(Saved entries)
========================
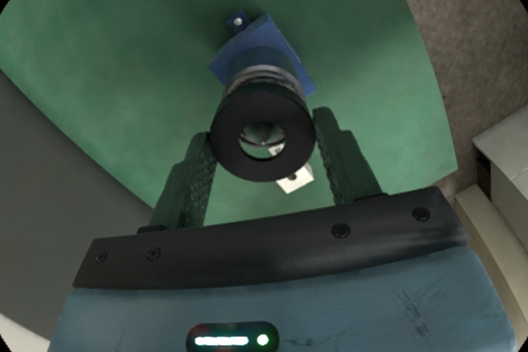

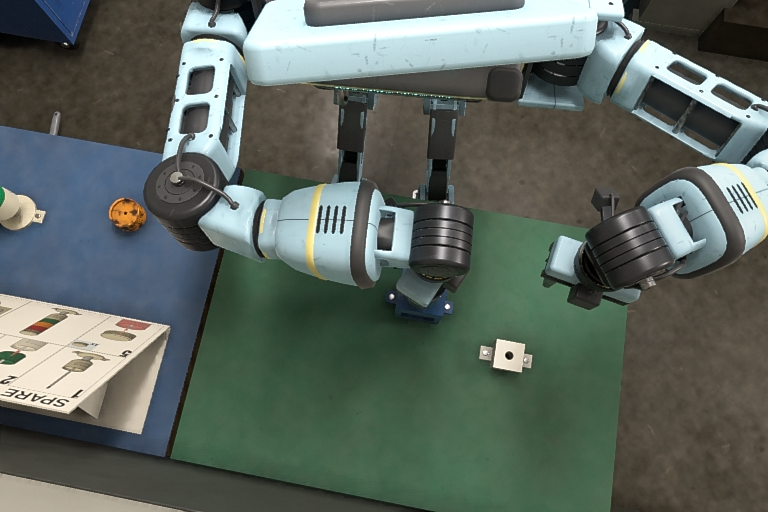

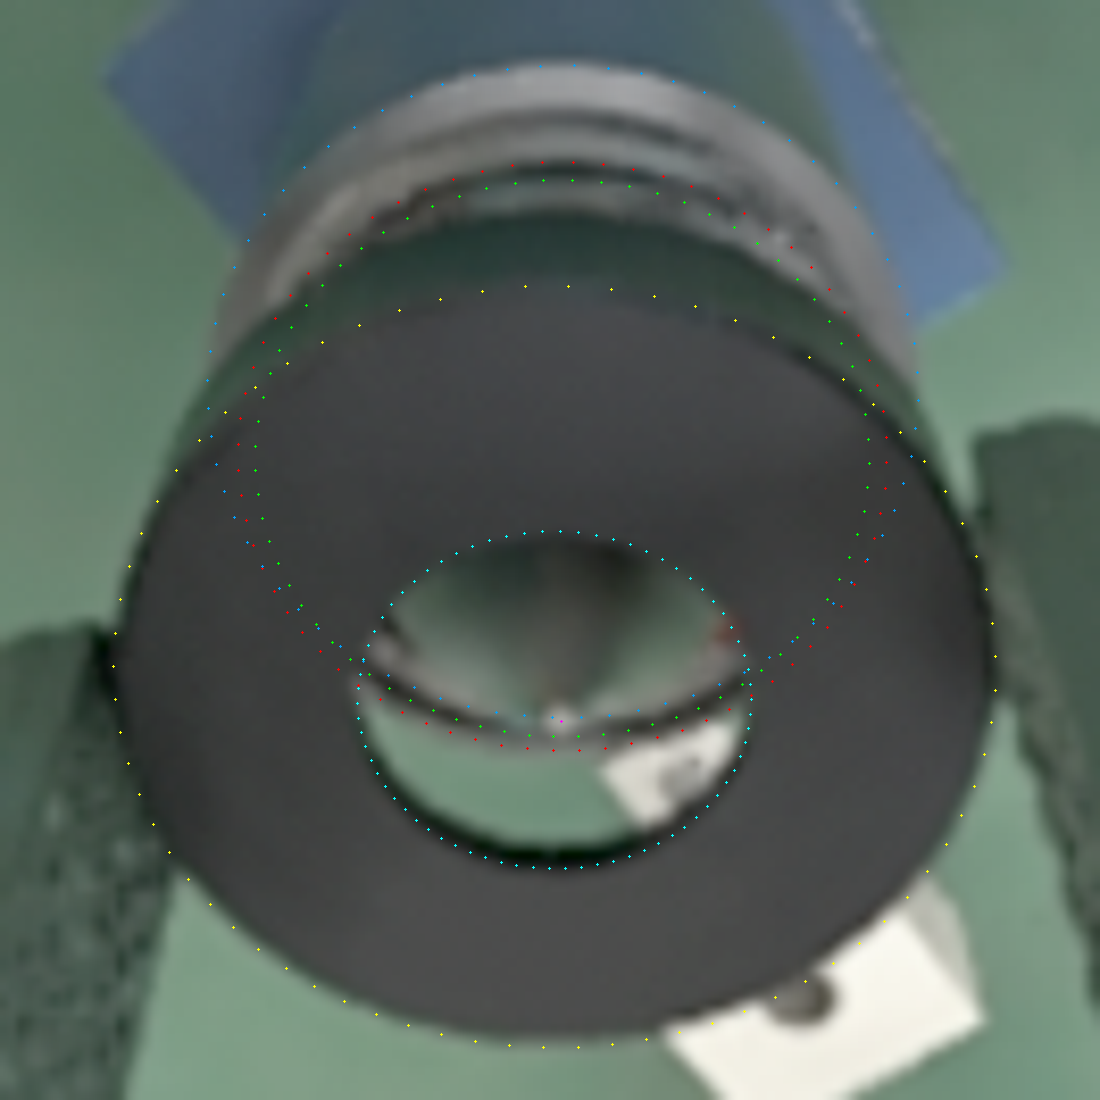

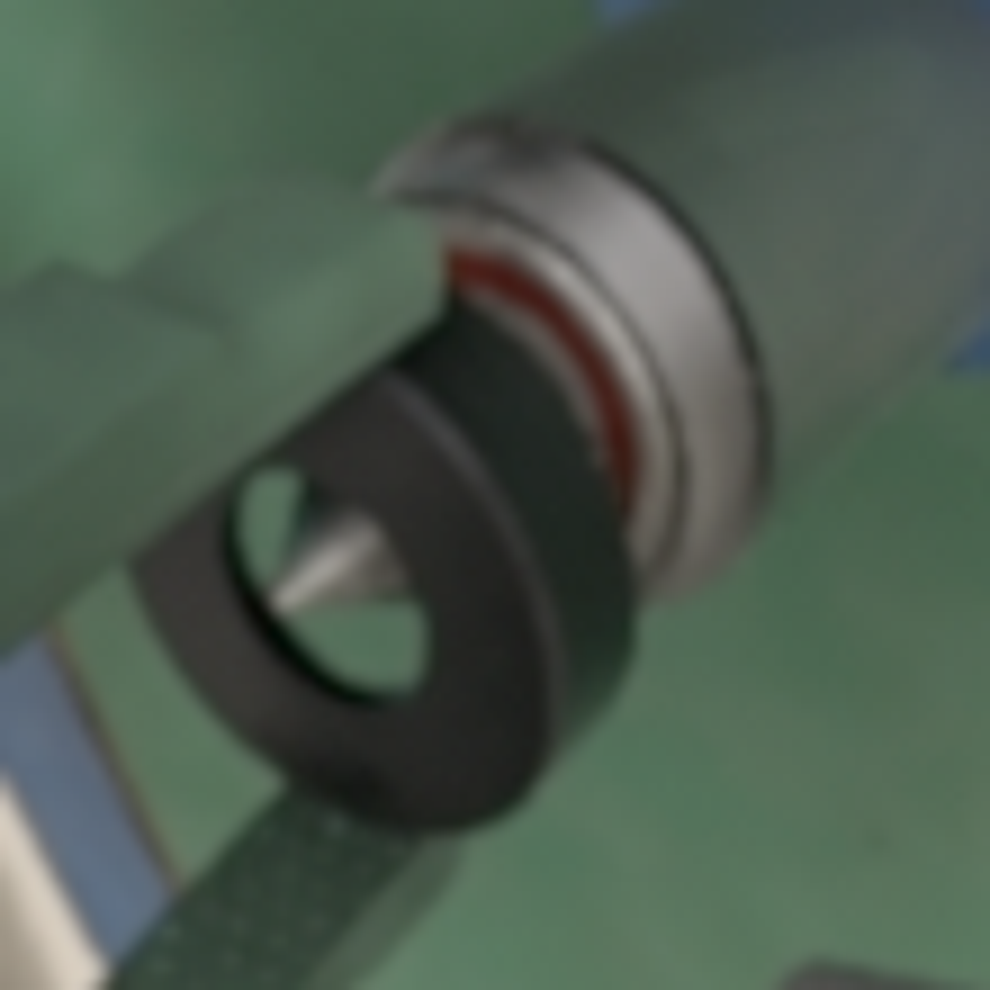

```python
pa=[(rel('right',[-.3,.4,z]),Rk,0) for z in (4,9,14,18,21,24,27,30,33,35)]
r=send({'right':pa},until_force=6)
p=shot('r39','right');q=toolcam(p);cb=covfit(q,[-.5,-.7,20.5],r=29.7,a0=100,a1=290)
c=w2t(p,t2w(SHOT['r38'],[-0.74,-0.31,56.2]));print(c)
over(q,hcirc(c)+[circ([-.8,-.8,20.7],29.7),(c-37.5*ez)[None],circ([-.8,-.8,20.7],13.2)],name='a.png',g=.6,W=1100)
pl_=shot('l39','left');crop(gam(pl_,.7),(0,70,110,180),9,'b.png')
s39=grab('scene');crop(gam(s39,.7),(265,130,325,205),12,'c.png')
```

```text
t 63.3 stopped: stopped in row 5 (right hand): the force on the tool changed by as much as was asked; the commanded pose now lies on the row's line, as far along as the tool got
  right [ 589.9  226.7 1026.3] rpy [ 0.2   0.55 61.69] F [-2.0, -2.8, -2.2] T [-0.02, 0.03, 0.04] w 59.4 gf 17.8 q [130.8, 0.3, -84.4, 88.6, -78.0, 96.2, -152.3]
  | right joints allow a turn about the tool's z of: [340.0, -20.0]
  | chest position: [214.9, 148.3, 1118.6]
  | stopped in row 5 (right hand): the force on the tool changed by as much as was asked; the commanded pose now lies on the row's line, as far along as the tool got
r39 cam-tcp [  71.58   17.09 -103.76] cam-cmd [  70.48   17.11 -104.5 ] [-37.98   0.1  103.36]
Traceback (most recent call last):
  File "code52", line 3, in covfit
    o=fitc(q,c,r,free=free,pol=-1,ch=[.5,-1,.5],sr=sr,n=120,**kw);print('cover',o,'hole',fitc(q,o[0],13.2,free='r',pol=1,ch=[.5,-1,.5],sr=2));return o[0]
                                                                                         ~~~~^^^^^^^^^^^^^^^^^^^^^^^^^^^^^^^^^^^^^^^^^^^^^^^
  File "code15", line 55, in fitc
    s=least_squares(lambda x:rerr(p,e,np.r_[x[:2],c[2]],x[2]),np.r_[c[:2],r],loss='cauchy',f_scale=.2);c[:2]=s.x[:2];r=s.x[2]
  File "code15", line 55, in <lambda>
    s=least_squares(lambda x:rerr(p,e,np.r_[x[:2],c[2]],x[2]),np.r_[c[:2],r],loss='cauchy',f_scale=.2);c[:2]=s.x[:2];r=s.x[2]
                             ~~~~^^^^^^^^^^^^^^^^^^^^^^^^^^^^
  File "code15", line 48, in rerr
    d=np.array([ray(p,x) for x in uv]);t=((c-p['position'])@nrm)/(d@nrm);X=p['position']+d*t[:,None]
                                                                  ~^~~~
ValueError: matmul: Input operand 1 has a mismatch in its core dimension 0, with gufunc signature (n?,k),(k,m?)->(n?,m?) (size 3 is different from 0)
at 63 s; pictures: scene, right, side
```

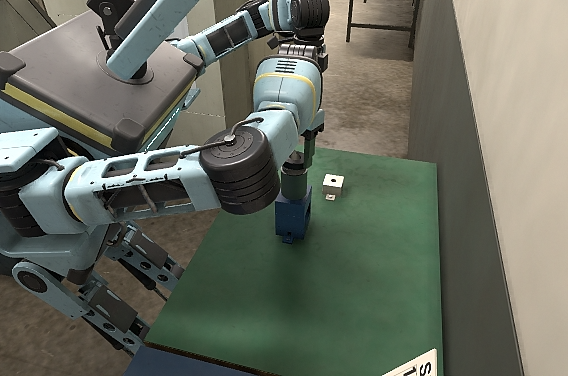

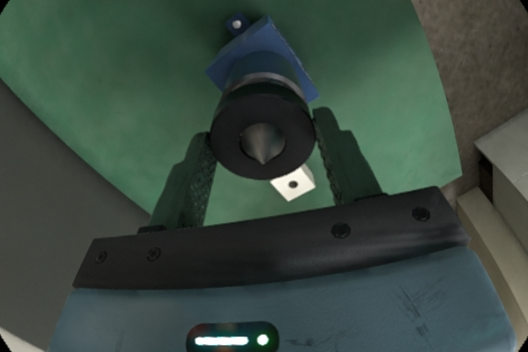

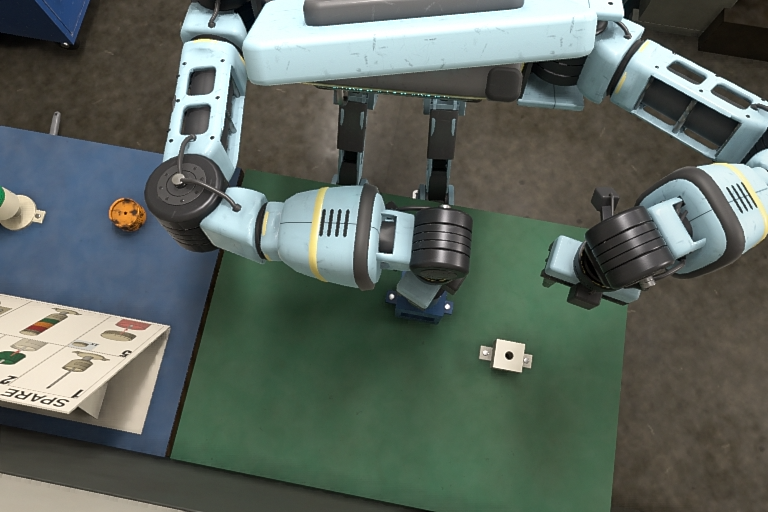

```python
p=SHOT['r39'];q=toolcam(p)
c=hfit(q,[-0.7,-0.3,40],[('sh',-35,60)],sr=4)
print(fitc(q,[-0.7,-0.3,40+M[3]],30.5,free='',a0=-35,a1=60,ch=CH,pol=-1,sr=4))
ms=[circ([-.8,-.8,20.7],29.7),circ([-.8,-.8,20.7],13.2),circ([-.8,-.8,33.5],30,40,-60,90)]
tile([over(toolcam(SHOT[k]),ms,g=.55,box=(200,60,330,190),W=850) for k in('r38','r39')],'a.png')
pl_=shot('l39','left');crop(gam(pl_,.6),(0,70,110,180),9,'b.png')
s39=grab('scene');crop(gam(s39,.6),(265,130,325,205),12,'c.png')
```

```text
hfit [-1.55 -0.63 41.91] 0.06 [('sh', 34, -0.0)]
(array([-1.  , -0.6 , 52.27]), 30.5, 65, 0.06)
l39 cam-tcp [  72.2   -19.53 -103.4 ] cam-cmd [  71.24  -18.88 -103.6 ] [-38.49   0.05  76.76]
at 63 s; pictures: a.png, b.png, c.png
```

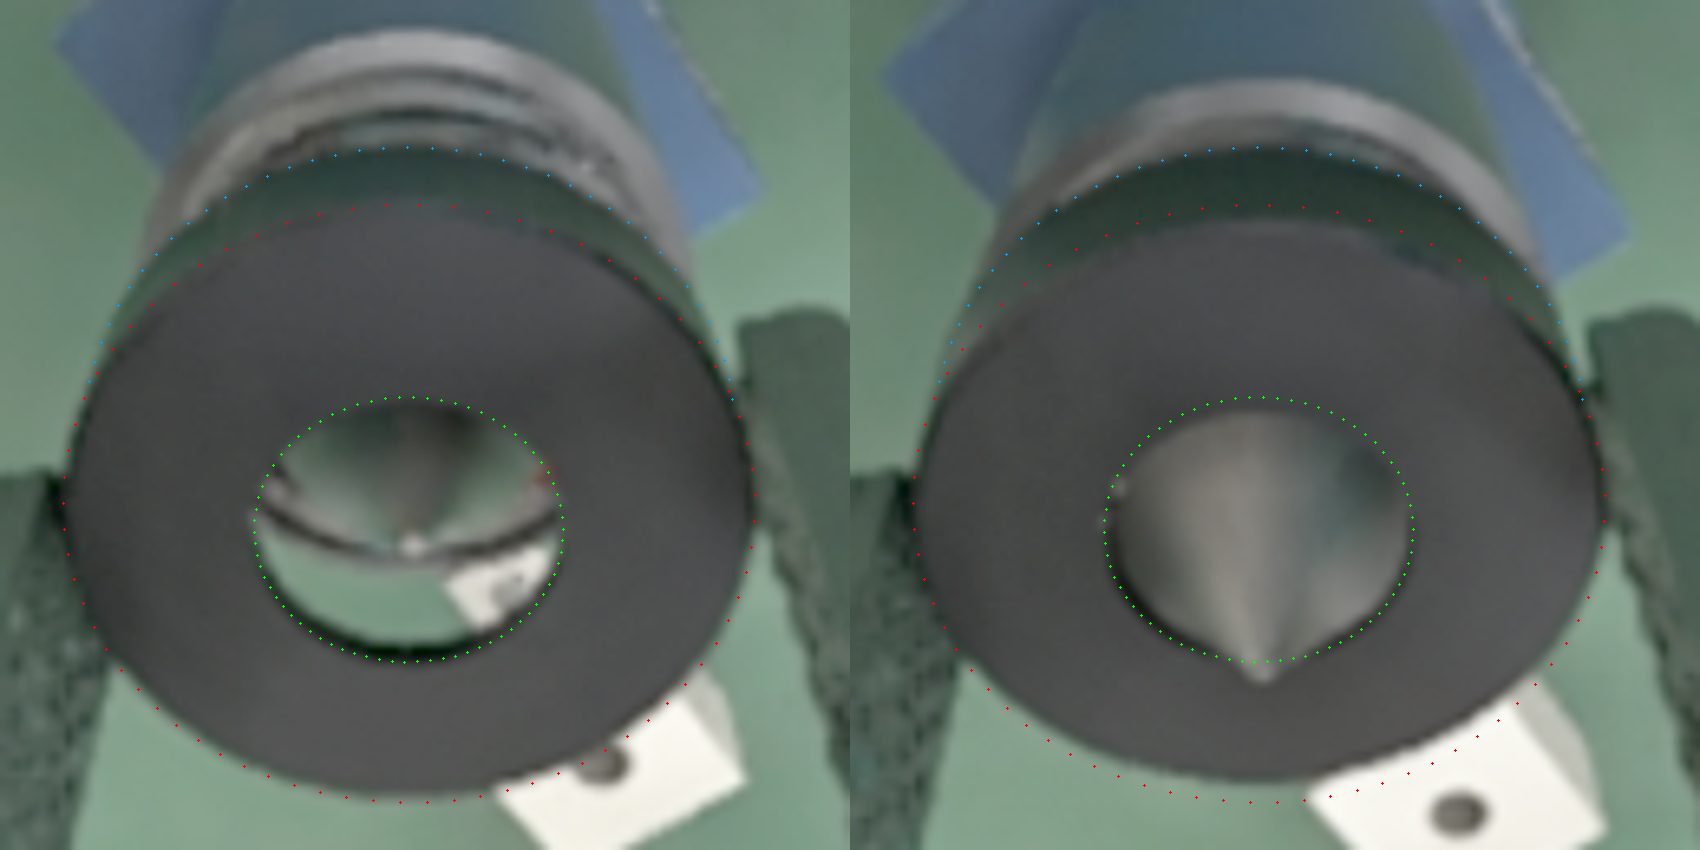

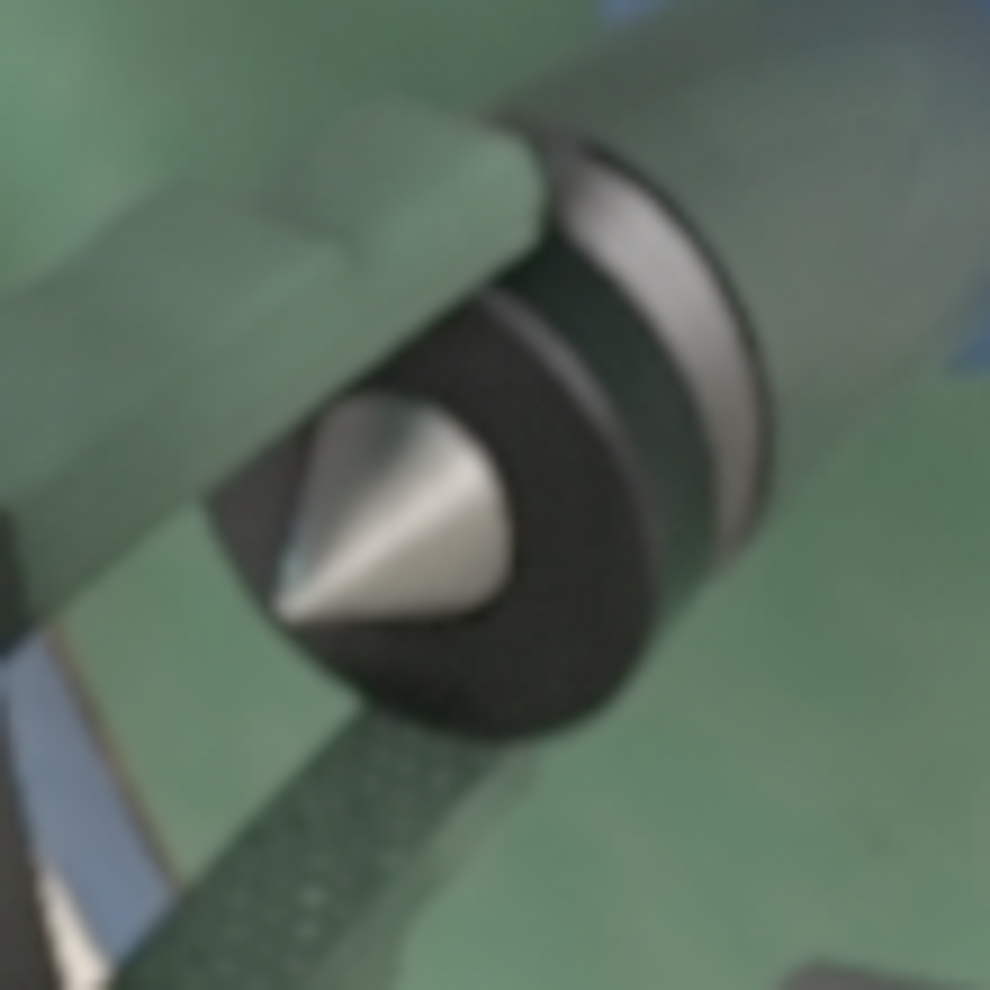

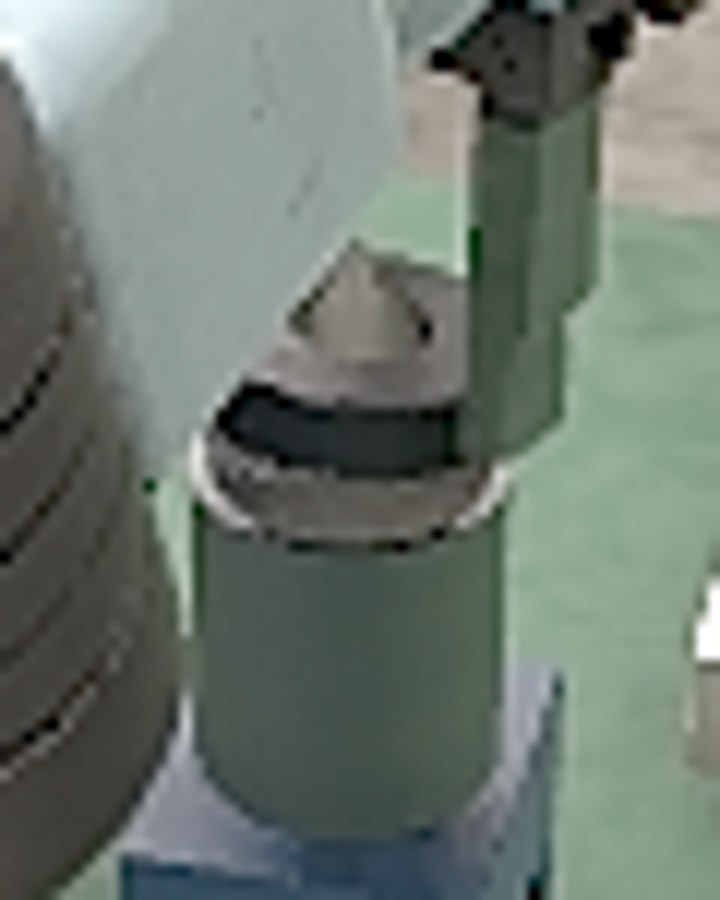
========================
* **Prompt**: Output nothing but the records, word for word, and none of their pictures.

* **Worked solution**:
```python
pa=[(rel('right',[-.3,.4,z]),Rk,0) for z in (4,9,14,18,21,24,27,30,33,35)]
r=send({'right':pa},until_force=6)
p=shot('r39','right');q=toolcam(p);cb=covfit(q,[-.5,-.7,20.5],r=29.7,a0=100,a1=290)
c=w2t(p,t2w(SHOT['r38'],[-0.74,-0.31,56.2]));print(c)
over(q,hcirc(c)+[circ([-.8,-.8,20.7],29.7),(c-37.5*ez)[None],circ([-.8,-.8,20.7],13.2)],name='a.png',g=.6,W=1100)
pl_=shot('l39','left');crop(gam(pl_,.7),(0,70,110,180),9,'b.png')
s39=grab('scene');crop(gam(s39,.7),(265,130,325,205),12,'c.png')
```

```text
t 63.3 stopped: stopped in row 5 (right hand): the force on the tool changed by as much as was asked; the commanded pose now lies on the row's line, as far along as the tool got
  right [ 589.9  226.7 1026.3] rpy [ 0.2   0.55 61.69] F [-2.0, -2.8, -2.2] T [-0.02, 0.03, 0.04] w 59.4 gf 17.8 q [130.8, 0.3, -84.4, 88.6, -78.0, 96.2, -152.3]
  | right joints allow a turn about the tool's z of: [340.0, -20.0]
  | chest position: [214.9, 148.3, 1118.6]
  | stopped in row 5 (right hand): the force on the tool changed by as much as was asked; the commanded pose now lies on the row's line, as far along as the tool got
r39 cam-tcp [  71.58   17.09 -103.76] cam-cmd [  70.48   17.11 -104.5 ] [-37.98   0.1  103.36]
Traceback (most recent call last):
  File "code52", line 3, in covfit
    o=fitc(q,c,r,free=free,pol=-1,ch=[.5,-1,.5],sr=sr,n=120,**kw);print('cover',o,'hole',fitc(q,o[0],13.2,free='r',pol=1,ch=[.5,-1,.5],sr=2));return o[0]
                                                                                         ~~~~^^^^^^^^^^^^^^^^^^^^^^^^^^^^^^^^^^^^^^^^^^^^^^^
  File "code15", line 55, in fitc
    s=least_squares(lambda x:rerr(p,e,np.r_[x[:2],c[2]],x[2]),np.r_[c[:2],r],loss='cauchy',f_scale=.2);c[:2]=s.x[:2];r=s.x[2]
  File "code15", line 55, in <lambda>
    s=least_squares(lambda x:rerr(p,e,np.r_[x[:2],c[2]],x[2]),np.r_[c[:2],r],loss='cauchy',f_scale=.2);c[:2]=s.x[:2];r=s.x[2]
                             ~~~~^^^^^^^^^^^^^^^^^^^^^^^^^^^^
  File "code15", line 48, in rerr
    d=np.array([ray(p,x) for x in uv]);t=((c-p['position'])@nrm)/(d@nrm);X=p['position']+d*t[:,None]
                                                                  ~^~~~
ValueError: matmul: Input operand 1 has a mismatch in its core dimension 0, with gufunc signature (n?,k),(k,m?)->(n?,m?) (size 3 is different from 0)
at 63 s; pictures: scene, right, side
```




```python
p=SHOT['r39'];q=toolcam(p)
c=hfit(q,[-0.7,-0.3,40],[('sh',-35,60)],sr=4)
print(fitc(q,[-0.7,-0.3,40+M[3]],30.5,free='',a0=-35,a1=60,ch=CH,pol=-1,sr=4))
ms=[circ([-.8,-.8,20.7],29.7),circ([-.8,-.8,20.7],13.2),circ([-.8,-.8,33.5],30,40,-60,90)]
tile([over(toolcam(SHOT[k]),ms,g=.55,box=(200,60,330,190),W=850) for k in('r38','r39')],'a.png')
pl_=shot('l39','left');crop(gam(pl_,.6),(0,70,110,180),9,'b.png')
s39=grab('scene');crop(gam(s39,.6),(265,130,325,205),12,'c.png')
```

```text
hfit [-1.55 -0.63 41.91] 0.06 [('sh', 34, -0.0)]
(array([-1.  , -0.6 , 52.27]), 30.5, 65, 0.06)
l39 cam-tcp [  72.2   -19.53 -103.4 ] cam-cmd [  71.24  -18.88 -103.6 ] [-38.49   0.05  76.76]
at 63 s; pictures: a.png, b.png, c.png
```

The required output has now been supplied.